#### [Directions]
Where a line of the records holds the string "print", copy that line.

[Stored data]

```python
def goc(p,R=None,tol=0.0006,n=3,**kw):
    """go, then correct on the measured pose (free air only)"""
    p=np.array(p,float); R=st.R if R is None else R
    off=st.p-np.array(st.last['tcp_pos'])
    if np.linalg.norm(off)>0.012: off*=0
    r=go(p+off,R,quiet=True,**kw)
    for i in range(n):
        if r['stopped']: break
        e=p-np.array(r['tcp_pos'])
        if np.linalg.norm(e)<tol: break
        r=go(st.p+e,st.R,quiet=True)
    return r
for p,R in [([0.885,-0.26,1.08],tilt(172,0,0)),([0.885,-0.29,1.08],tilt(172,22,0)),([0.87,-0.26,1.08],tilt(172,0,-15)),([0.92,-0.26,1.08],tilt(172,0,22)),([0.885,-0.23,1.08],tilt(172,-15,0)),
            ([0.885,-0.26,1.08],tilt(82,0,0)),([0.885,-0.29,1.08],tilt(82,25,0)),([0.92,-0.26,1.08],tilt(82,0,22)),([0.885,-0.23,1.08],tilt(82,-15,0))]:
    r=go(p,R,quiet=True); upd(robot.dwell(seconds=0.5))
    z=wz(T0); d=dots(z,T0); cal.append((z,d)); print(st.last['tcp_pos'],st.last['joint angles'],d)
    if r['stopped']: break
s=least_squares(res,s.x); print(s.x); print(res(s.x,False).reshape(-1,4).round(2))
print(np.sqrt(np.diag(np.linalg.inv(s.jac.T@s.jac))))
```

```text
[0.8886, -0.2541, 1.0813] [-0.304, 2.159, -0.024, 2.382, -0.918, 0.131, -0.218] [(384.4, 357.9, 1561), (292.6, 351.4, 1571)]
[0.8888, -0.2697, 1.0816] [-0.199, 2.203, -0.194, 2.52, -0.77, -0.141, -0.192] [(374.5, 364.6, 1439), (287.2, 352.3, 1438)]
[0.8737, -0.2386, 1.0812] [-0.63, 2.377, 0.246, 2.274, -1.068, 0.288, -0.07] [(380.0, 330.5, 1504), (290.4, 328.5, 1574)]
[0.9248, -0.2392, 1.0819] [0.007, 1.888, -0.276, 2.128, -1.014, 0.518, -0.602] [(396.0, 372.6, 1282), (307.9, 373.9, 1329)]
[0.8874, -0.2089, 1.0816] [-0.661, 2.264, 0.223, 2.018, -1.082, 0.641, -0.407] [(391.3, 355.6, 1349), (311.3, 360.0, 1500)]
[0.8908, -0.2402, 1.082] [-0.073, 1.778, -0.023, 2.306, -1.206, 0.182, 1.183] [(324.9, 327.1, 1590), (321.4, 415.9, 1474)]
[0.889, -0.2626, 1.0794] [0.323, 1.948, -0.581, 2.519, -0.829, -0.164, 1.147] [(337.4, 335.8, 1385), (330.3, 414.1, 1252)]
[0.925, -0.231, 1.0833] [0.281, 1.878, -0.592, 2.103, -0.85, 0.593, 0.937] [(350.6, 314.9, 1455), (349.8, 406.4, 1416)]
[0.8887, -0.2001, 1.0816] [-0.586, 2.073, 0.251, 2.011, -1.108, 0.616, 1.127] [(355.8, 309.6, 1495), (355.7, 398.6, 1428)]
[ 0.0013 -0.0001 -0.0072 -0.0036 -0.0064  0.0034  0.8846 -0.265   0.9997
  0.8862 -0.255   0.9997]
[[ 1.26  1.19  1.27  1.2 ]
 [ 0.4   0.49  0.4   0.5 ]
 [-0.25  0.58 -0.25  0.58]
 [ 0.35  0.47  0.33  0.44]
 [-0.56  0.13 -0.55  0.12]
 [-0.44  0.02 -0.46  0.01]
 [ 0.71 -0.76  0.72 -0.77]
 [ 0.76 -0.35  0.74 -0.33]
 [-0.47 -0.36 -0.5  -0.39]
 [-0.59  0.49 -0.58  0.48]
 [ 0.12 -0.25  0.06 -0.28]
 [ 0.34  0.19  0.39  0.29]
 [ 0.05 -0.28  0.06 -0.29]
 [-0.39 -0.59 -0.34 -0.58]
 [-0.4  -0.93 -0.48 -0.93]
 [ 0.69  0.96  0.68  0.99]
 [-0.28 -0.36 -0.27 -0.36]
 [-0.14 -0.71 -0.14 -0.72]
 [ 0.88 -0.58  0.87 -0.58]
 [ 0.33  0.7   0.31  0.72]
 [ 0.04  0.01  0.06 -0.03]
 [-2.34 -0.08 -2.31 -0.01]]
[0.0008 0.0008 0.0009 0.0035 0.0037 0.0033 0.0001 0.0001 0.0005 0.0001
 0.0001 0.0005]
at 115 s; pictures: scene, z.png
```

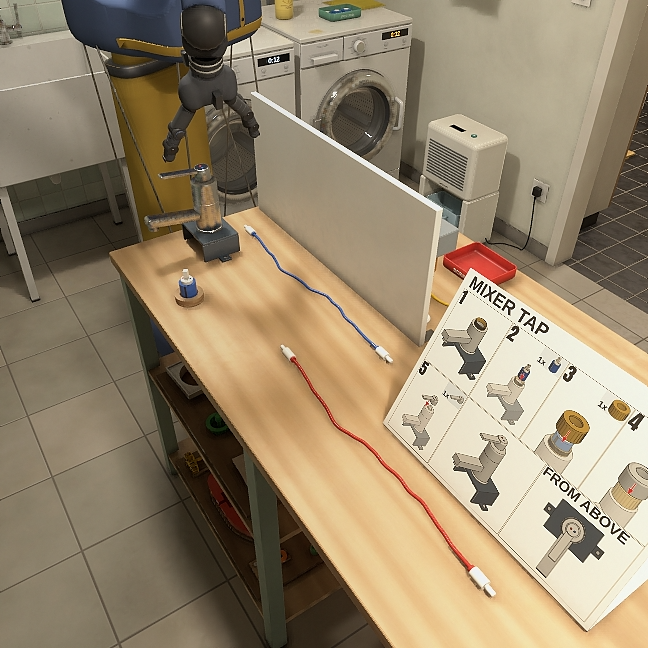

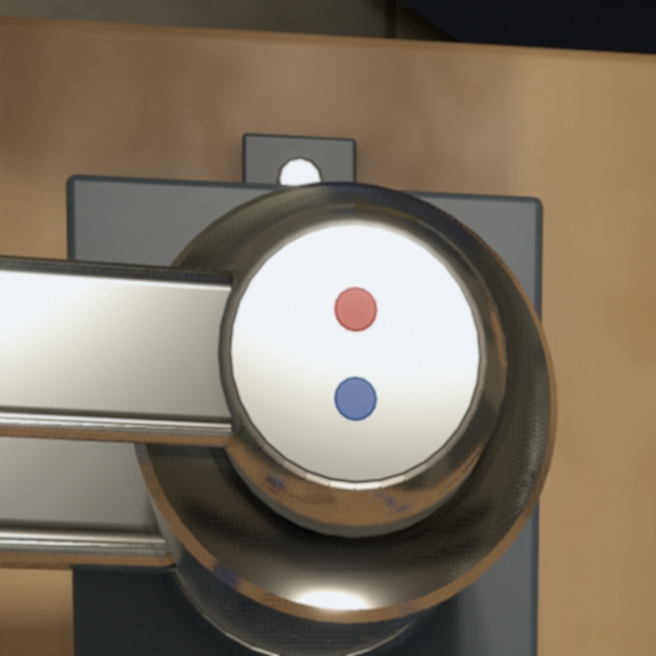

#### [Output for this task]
    z=wz(T0); d=dots(z,T0); cal.append((z,d)); print(st.last['tcp_pos'],st.last['joint angles'],d)
s=least_squares(res,s.x); print(s.x); print(res(s.x,False).reshape(-1,4).round(2))
print(np.sqrt(np.diag(np.linalg.inv(s.jac.T@s.jac))))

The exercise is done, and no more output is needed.